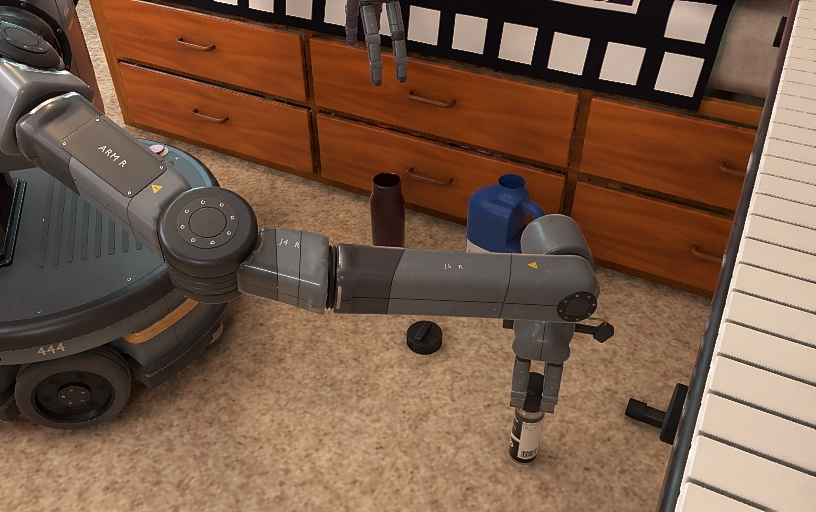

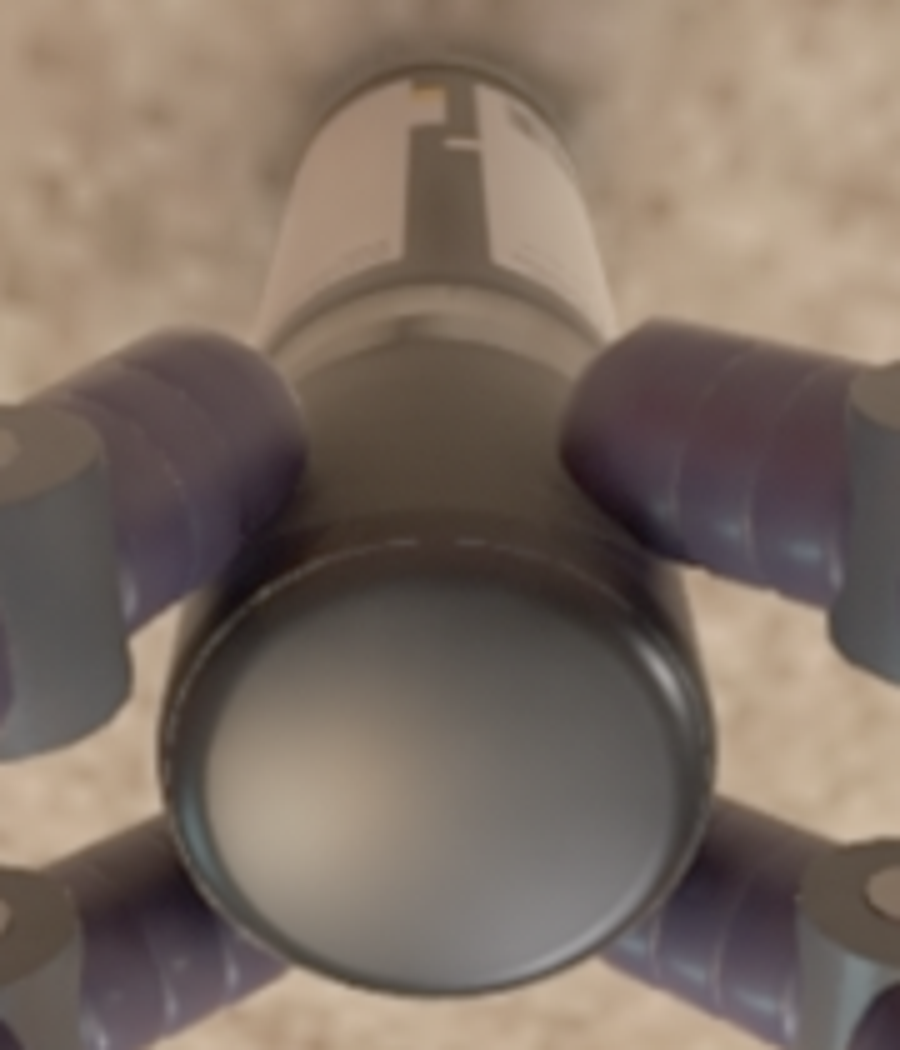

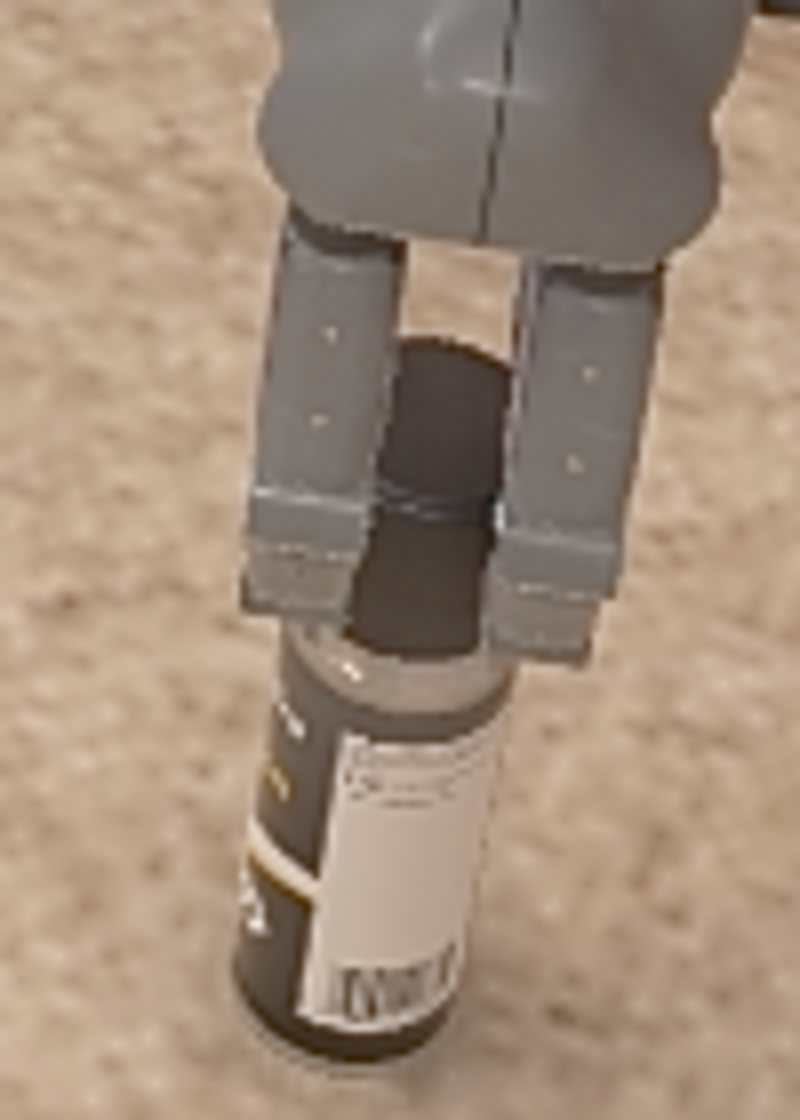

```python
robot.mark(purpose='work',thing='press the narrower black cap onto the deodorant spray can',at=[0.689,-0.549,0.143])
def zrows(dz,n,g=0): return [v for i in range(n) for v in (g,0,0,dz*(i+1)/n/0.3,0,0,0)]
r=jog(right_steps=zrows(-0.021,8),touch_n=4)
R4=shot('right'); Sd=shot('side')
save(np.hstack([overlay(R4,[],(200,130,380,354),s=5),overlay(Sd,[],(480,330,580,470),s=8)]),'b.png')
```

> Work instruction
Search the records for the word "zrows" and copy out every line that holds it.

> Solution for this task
def zrows(dz,n,g=0): return [v for i in range(n) for v in (g,0,0,dz*(i+1)/n/0.3,0,0,0)]
r=jog(right_steps=zrows(-0.021,8),touch_n=4)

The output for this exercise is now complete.